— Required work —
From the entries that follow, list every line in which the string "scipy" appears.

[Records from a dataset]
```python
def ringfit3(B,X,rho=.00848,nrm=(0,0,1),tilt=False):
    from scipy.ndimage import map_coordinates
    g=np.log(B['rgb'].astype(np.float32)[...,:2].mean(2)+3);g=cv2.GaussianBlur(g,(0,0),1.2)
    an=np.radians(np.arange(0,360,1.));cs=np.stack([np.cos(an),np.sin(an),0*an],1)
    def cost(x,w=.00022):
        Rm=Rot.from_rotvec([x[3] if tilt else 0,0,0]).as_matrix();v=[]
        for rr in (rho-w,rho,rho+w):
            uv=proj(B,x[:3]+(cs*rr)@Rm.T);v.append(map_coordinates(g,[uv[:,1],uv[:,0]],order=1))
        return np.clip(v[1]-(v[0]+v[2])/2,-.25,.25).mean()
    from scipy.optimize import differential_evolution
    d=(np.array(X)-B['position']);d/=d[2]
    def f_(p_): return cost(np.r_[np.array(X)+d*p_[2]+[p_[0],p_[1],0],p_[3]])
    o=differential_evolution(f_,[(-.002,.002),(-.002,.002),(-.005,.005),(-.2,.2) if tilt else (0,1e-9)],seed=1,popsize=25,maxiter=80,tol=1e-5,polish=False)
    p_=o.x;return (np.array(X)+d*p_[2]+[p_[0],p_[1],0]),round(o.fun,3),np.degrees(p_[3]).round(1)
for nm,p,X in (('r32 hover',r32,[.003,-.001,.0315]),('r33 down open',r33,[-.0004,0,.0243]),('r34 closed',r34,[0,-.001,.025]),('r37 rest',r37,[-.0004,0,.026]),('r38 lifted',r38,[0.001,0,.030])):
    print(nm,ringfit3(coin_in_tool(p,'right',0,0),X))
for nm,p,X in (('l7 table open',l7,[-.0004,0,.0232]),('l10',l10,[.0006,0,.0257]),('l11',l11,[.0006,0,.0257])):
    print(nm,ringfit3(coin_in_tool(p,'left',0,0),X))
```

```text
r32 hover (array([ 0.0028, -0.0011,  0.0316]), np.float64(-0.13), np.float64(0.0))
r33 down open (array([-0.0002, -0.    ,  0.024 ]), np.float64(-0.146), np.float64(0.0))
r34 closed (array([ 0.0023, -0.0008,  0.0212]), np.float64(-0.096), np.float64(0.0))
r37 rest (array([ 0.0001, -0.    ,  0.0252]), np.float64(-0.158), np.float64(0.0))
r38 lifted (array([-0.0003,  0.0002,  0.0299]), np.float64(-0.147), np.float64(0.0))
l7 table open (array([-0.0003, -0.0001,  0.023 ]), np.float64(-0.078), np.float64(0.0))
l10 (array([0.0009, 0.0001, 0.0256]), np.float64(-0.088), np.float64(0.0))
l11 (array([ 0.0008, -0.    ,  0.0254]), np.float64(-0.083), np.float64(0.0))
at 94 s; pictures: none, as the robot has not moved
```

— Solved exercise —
    from scipy.ndimage import map_coordinates
    from scipy.optimize import differential_evolution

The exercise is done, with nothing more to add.